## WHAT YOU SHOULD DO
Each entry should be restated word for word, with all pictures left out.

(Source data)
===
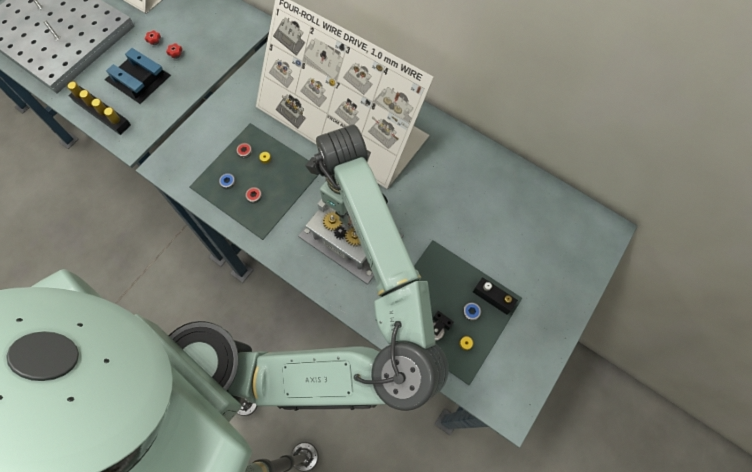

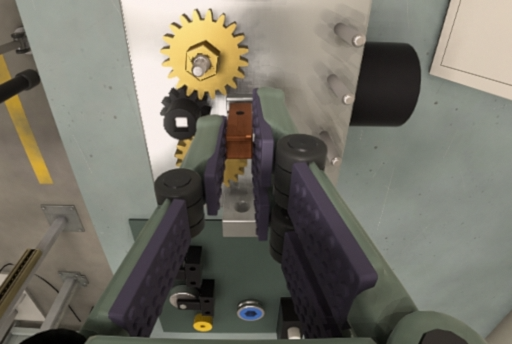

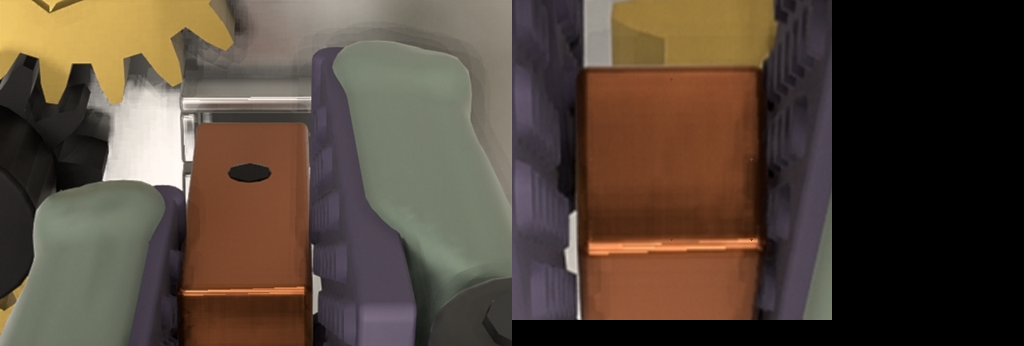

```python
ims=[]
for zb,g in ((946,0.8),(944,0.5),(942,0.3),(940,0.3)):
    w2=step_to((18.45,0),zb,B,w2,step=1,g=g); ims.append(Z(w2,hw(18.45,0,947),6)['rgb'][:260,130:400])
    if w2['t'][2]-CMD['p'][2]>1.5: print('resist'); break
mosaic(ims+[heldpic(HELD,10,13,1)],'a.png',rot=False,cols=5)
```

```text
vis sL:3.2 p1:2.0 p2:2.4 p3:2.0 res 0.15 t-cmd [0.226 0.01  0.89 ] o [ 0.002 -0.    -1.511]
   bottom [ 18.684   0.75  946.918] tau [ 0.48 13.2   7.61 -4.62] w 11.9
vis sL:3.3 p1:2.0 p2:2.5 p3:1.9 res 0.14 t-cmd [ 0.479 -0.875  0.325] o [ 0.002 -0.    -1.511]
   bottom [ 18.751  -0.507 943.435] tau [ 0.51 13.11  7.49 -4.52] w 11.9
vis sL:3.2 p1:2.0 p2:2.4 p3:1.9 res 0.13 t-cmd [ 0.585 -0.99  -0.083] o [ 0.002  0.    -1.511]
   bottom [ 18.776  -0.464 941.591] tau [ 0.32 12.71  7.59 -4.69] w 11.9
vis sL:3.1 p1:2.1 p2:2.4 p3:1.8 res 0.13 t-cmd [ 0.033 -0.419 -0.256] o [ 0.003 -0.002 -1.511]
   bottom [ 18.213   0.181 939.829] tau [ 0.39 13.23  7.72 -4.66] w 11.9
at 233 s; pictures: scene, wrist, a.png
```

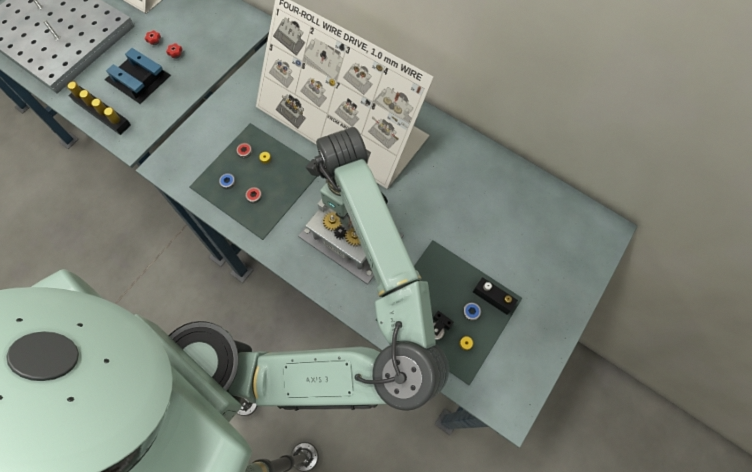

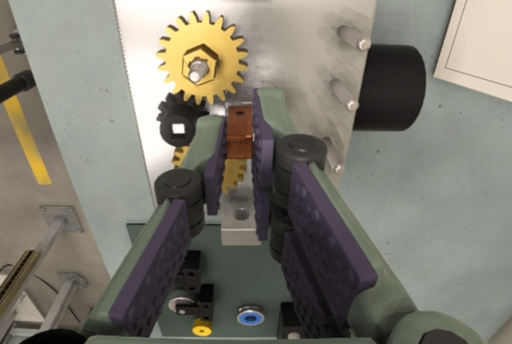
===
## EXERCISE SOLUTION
```python
ims=[]
for zb,g in ((946,0.8),(944,0.5),(942,0.3),(940,0.3)):
    w2=step_to((18.45,0),zb,B,w2,step=1,g=g); ims.append(Z(w2,hw(18.45,0,947),6)['rgb'][:260,130:400])
    if w2['t'][2]-CMD['p'][2]>1.5: print('resist'); break
mosaic(ims+[heldpic(HELD,10,13,1)],'a.png',rot=False,cols=5)
```

```text
vis sL:3.2 p1:2.0 p2:2.4 p3:2.0 res 0.15 t-cmd [0.226 0.01  0.89 ] o [ 0.002 -0.    -1.511]
   bottom [ 18.684   0.75  946.918] tau [ 0.48 13.2   7.61 -4.62] w 11.9
vis sL:3.3 p1:2.0 p2:2.5 p3:1.9 res 0.14 t-cmd [ 0.479 -0.875  0.325] o [ 0.002 -0.    -1.511]
   bottom [ 18.751  -0.507 943.435] tau [ 0.51 13.11  7.49 -4.52] w 11.9
vis sL:3.2 p1:2.0 p2:2.4 p3:1.9 res 0.13 t-cmd [ 0.585 -0.99  -0.083] o [ 0.002  0.    -1.511]
   bottom [ 18.776  -0.464 941.591] tau [ 0.32 12.71  7.59 -4.69] w 11.9
vis sL:3.1 p1:2.1 p2:2.4 p3:1.8 res 0.13 t-cmd [ 0.033 -0.419 -0.256] o [ 0.003 -0.002 -1.511]
   bottom [ 18.213   0.181 939.829] tau [ 0.39 13.23  7.72 -4.66] w 11.9
at 233 s; pictures: scene, wrist, a.png
```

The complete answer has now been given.